What is the most conventional way to integrate C code into a Python library using distutils?

Many well-known python libraries are basically written in C (like tensorflow or numpy) because this apparently speeds things up a lot. I was able to very easily integrate a C function into python by reading this. Doing so I can finally use distutils to access the functions of the source.c file:

# setup.py

from distutils.core import setup, Extension

def main():
    setup(
        # All the other parameters...
        ext_modules=[ Extension("source", ["source.c"]) ]
        )

if __name__ == "__main__":
    main()

so that when i run python setup.py install i can install my library. However, what if i want to create a python-coded wrapper object for the functions inside source.c? Is there a way to do this without polluting the installed modules?
Wandering around the internet I have seen some seemingly simple solutions using shared libraries (.so).
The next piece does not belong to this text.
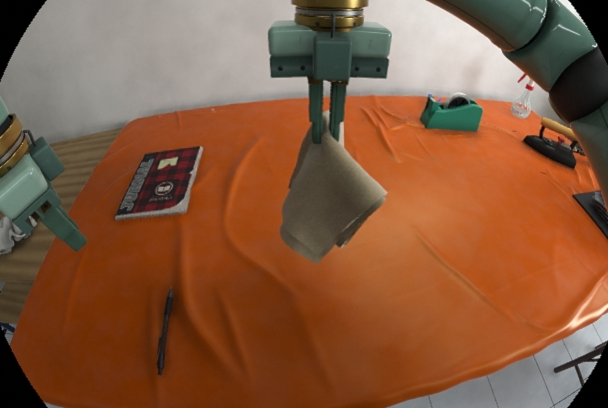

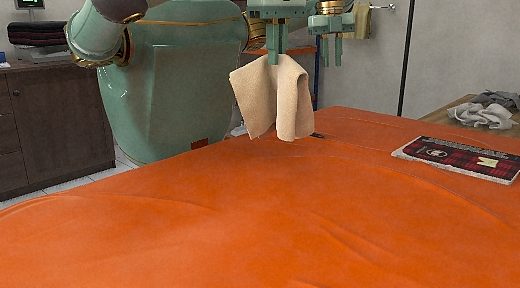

However I would need a solution that does not involve attaching the compiled C code, but one that compiles it the first time the program is run.

Answer

The shared libraries are the right way to go in this case. The distutils have ability to build the static libraries as follows:

from distutils.ccompiler import new_compiler

c = new_compiler()
workdir = "."
c.add_include_dir("./include")
objects = c.compile(["file1.c", "file2.c"])
c.link_shared_lib(objects, "mylibrary", output_dir=workdir)

This will generate the .so library in the working directory.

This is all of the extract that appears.